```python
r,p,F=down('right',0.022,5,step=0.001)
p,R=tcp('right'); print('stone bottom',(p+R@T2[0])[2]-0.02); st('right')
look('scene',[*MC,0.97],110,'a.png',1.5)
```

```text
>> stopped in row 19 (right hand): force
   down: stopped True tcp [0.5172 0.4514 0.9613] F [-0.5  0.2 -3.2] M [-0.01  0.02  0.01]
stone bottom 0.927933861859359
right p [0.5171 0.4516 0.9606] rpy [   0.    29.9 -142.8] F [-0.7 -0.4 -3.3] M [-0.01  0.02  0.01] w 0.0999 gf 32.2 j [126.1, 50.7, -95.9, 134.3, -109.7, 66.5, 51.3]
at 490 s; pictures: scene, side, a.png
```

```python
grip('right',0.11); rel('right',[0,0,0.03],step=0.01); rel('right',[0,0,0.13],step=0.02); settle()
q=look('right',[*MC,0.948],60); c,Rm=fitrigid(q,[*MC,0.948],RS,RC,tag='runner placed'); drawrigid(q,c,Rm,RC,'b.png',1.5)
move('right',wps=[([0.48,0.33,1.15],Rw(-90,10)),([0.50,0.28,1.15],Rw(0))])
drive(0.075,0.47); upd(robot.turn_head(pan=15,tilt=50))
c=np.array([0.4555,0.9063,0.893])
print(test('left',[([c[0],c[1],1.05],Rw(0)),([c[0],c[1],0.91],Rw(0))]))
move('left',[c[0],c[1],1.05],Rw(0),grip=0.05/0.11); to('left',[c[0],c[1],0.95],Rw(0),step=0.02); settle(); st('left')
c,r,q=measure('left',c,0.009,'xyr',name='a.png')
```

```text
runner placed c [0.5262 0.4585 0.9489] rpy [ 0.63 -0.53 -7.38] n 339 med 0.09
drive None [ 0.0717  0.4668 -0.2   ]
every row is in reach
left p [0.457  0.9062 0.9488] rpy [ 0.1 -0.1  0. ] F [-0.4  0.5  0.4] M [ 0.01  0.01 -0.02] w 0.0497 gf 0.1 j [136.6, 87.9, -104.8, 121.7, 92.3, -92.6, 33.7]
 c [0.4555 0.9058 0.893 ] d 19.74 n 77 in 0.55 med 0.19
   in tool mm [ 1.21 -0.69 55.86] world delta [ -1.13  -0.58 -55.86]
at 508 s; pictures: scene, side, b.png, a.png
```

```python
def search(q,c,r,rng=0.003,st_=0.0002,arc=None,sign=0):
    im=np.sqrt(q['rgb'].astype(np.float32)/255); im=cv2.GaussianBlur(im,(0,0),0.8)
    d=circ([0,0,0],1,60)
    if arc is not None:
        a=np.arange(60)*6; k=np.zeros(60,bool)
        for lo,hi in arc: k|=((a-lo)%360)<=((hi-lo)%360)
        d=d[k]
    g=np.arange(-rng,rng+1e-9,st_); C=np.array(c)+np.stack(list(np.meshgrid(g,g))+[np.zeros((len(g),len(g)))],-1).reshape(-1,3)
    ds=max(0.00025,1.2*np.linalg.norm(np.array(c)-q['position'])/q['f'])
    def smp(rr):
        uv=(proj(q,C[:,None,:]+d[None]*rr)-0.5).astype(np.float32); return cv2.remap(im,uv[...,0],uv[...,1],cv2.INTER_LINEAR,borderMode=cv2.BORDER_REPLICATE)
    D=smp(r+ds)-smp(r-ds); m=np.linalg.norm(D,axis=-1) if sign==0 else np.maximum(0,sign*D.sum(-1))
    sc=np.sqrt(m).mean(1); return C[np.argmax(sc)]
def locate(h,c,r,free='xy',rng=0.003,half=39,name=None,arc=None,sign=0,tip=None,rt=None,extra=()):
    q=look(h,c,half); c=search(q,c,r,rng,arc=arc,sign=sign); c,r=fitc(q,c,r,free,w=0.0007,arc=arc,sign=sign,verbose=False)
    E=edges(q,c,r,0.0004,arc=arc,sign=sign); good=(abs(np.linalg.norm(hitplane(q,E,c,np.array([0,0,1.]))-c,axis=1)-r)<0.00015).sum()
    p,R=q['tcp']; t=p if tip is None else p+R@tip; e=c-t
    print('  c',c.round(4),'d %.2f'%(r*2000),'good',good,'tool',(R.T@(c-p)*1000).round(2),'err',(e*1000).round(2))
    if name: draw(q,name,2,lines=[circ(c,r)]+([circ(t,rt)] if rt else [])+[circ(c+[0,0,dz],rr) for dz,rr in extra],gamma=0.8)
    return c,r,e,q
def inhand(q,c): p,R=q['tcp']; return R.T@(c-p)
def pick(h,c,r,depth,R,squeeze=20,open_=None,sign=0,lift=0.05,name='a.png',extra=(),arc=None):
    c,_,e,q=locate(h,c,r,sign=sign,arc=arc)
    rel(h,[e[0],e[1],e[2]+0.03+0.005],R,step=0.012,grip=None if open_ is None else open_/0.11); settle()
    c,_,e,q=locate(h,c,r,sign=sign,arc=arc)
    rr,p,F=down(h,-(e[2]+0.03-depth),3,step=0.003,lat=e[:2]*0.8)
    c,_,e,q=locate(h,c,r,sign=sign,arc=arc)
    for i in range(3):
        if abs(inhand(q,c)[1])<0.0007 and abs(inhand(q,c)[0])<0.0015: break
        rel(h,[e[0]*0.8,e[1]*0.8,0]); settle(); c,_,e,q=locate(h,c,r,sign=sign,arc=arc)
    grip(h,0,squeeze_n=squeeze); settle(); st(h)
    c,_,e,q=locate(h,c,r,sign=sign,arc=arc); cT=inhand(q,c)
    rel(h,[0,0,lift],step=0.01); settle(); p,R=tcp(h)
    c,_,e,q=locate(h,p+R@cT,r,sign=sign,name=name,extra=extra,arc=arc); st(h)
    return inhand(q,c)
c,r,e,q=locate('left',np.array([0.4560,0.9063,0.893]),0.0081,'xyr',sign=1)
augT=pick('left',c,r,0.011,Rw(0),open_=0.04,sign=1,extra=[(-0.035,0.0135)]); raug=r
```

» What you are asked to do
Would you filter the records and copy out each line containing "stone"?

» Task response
p,R=tcp('right'); print('stone bottom',(p+R@T2[0])[2]-0.02); st('right')
stone bottom 0.927933861859359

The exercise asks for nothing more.